Had he done what he was supposed to do, this still would have been a tragedy and maybe some officers would have been killed as well, but some of the victims might have survived. If nothing else, those children who were dying in that room begging for help might have died in the care of adults who were doing their utmost to save them rather than bleeding out on the floor in a state of terror because they were at the mercy of a monster. Arredondo’s stupidity or cowardice (or both) didn’t allow them that chance. Arredondo sat their for more than an hour waiting for a key to a door that was never locked. And still this walking failure has the gall to let his lawyer claim he did the right thing.
Some say that police work is 95% boredom, 5% shear terror. They are right, but the scary part is that you never know when the terror will occur. Anyone can look at a situation and in the calm of an office or living room, criticize what was done, it doesn’t change the fact that based on what Chief knew, Chief did everything he knew how to save the children and school employees on May 24th. He was actively engaged in finding a means to get to the shooter while simultaneously directing other officers to remove the children and school employees that were in the “line of fire”…
Would the District have preferred a gunfight with officers in the hallway to break out again, and during that firefight, say 20 or 30 children across the hall are killed? And, what if some of them were killed by police officer fire? Chief Arredondo did the right thing.
From there his attorney goes on to blame everything and everyone else for what happened: [emphasis in original]

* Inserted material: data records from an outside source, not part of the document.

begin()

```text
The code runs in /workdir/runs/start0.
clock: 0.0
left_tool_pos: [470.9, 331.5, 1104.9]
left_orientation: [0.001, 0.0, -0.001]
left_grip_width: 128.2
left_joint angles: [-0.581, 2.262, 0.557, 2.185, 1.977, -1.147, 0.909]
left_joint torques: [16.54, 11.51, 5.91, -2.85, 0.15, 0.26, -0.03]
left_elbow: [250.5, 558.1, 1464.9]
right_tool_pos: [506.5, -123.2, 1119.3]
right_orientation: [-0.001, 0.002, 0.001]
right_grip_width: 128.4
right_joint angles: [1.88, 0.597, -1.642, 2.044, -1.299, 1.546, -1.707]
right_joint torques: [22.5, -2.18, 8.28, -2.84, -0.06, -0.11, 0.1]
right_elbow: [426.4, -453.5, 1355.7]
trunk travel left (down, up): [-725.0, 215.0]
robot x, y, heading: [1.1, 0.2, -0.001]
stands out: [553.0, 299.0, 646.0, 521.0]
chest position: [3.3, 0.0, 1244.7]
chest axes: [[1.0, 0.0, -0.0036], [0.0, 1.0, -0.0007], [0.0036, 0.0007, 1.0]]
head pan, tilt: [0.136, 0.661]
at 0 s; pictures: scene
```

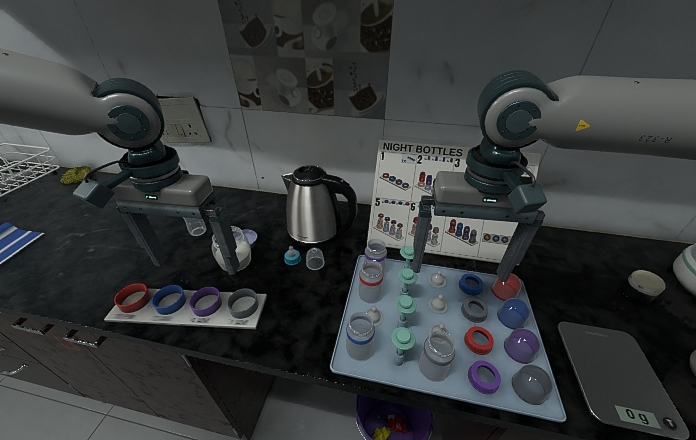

Director McCraw’s’ myopic viewpoint of this incident as only a school shooting, should be debunked for good. If the district provided ballistic shields capable of stopping a high velocity bullet, it could have been different. If the district had installed key card operating door access with magnetic locking plates, it could have been different. If an officer had arrived at the school before the shooter gained access into the rooms with children in them, it could have been different. If the district erected six-foot fences around the school leaving only one entrance/exit, it could have been different. If school employees did as they were told and kept their doors always locked during periods of instruction, as the district policy dictates, it could have been different. If radios worked inside the classroom buildings, it could have been different. If the school had extraction tools available to the police, it could have been different. If the school district would have
prioritized Chief Arredondo’s request over a year prior to the incident, for key-card locks, better fencing, better training, and more equipment, if could have been different. You need to remember when you point your finger and someone, three fingers are pointing back at you. You cannot exonerate the principal with unlocked doors and crucify the police chief that made it known over a year before…
It’s a shame none of those things happened but none of it changes that fact that when Arredondo arrived at the scene that day he had a job to do. That job, unfortunately, has been the subject of police training nationwide for many years. Arredondo had received that training but he did not do the job. When it mattered the most, he failed to do what was expected and required. It’s a shame he can’t be prosecuted for that failure but I certainly hope he’s sued into oblivion.